Par souci de simplification tant pour les personnes handicapées que pour les équipes des MDPH chargées d'instruire les demandes, les conditions d'attribution de la PCH ont été modifiées33(*).

Depuis le 1er janvier 2022, la prestation peut être accordée sans limitation de durée par la CDAPH lorsque le handicap n'est susceptible d'aucune amélioration.

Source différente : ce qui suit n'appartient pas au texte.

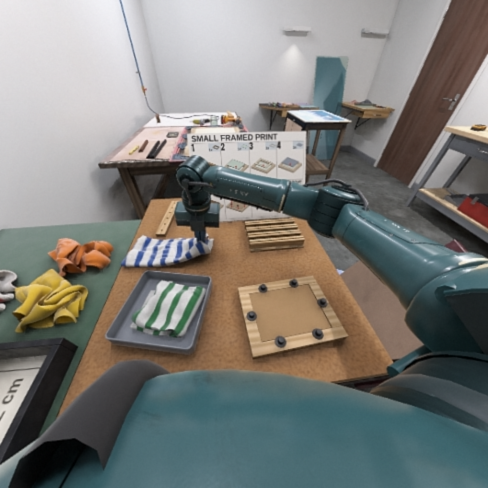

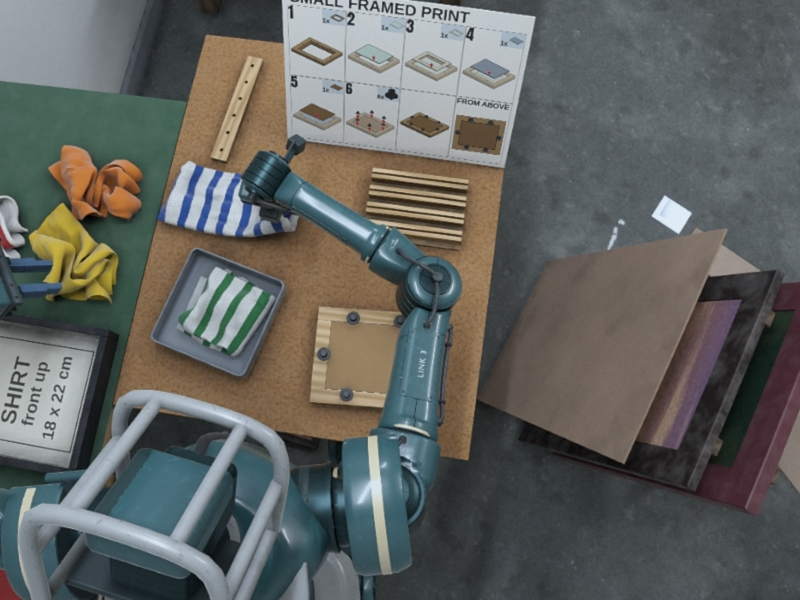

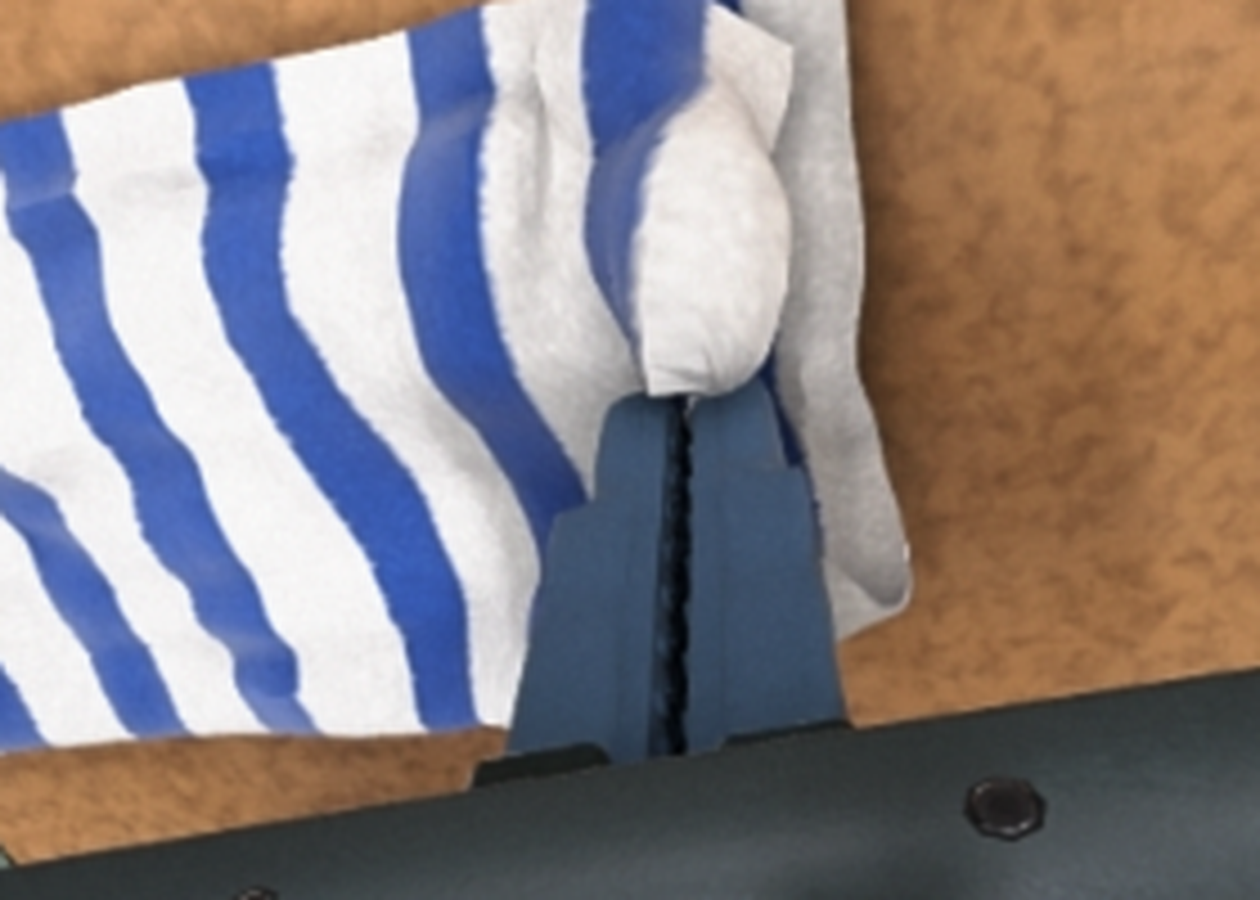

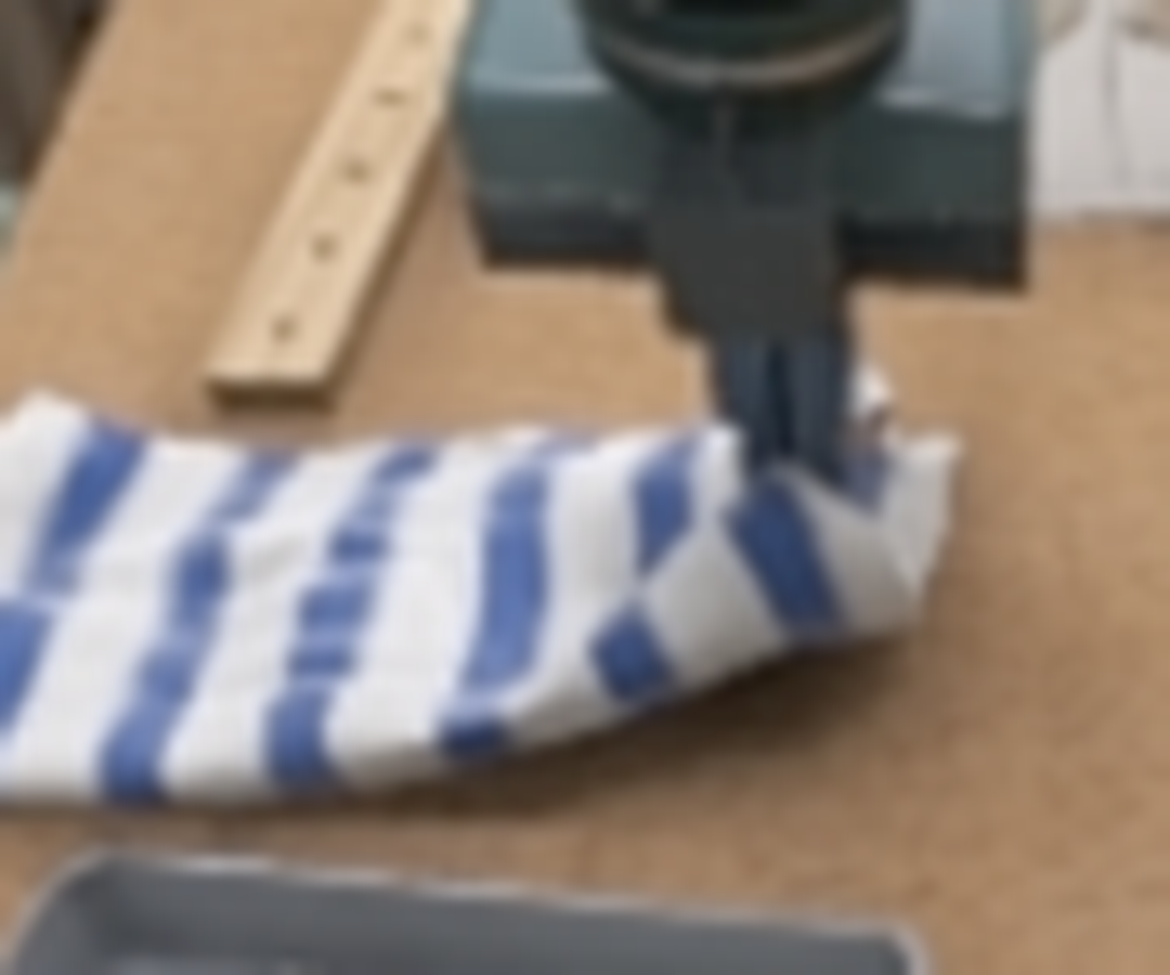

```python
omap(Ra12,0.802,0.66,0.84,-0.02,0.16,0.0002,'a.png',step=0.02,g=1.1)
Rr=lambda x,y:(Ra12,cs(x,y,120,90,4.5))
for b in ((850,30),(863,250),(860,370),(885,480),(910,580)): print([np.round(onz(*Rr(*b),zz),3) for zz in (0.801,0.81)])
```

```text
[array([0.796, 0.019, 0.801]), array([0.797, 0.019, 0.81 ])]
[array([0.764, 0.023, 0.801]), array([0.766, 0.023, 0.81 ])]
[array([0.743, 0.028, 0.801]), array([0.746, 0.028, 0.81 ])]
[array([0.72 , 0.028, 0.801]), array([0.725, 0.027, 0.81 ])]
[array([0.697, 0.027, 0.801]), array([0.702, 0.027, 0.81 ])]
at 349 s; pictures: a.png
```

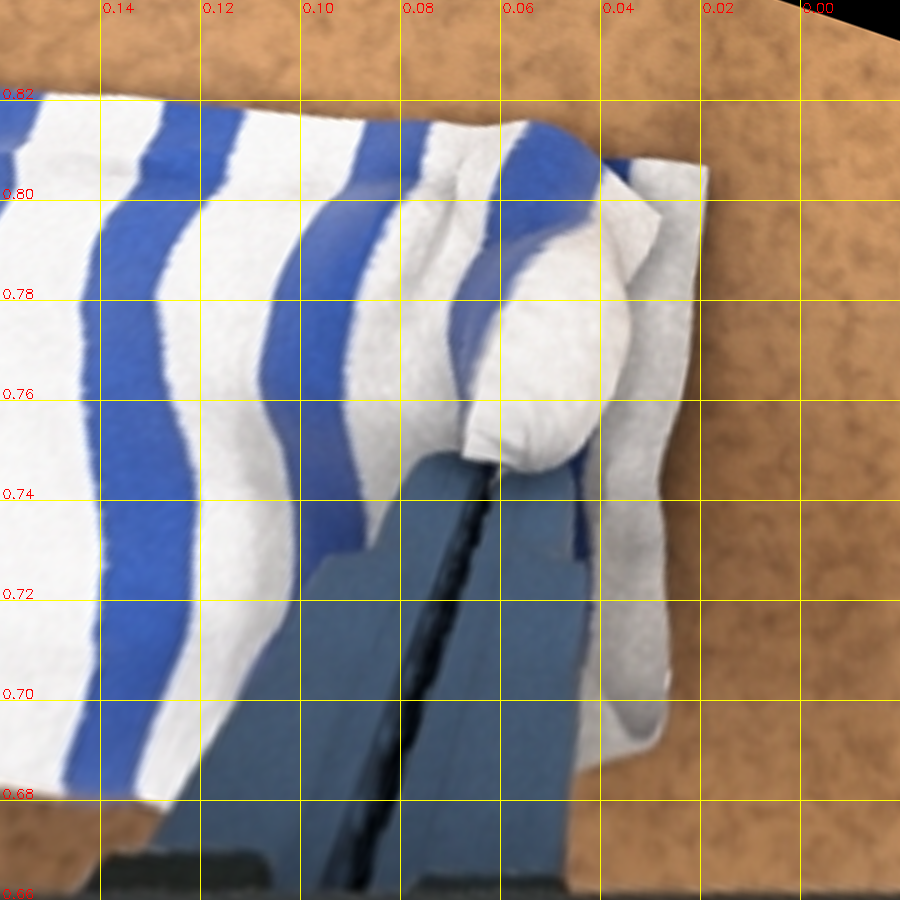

De plus, pour les personnes dont le handicap est susceptible d'évoluer favorablement, les durées d'attribution des éléments de la PCH ont été harmonisées et allongées. La PCH est désormais attribuée pour une durée maximale de dix ans pour chacun des éléments qui la composent. Jusqu'ici, les durées maximales variaient entre trois ans pour les aides techniques, cinq ans pour les aides animalières et dix ans pour les aides humaines.


* 20 Article 12 de la loi n° 2005-102 du 11 février 2005.

* 21 Article 11 de la loi n° 2005-102 du 11 février 2005.

* 22 Article L. 245-2 du code de l'action sociale et des familles.

* 23 Données fournies par la CNSA.

* 24 L'ACTP a été créée par la loi n° 75-534 du 30 juin 1975 d'orientation en faveur des personnes handicapées, à destination des personnes en situation de handicap ayant besoin de l'aide d'une personne pour les actes essentiels de la vie.

* 25 Article L. 245-3 du code de l'action sociale et des familles.

* 26 Article L. 245-4 et annexe 2-5 du code de l'action sociale et des familles.

* 27 Article 94 de la loi n° 2007-1786 du 19 décembre 2007 de financement de la sécurité sociale pour 2008.

* 28 Loi n° 2020-220 du 6 mars 2020 visant à améliorer l'accès à la prestation de compensation du handicap.

* 29 Décret n° 2022-570 du 19 avril 2022 relatif à la prestation de compensation mentionnée à l'article D. 245-9 du code de l'action sociale et des familles.

* 30 Décret n° 2020-1826 du 31 décembre 2020 relatif à l'amélioration de la prestation de compensation du handicap.

* 31 CNSA, Synthèse des rapports d'activité 2022 des maisons départementales des personnes handicapées, juin 2024.

* 32 Décret n° 2020-1826 du 31 décembre 2020 relatif à l'amélioration de la prestation de compensation du handicap.

* 33 Décret n° 2021-1394 du 27 octobre 2021 relatif à la durée d'attribution de la prestation de compensation du handicap.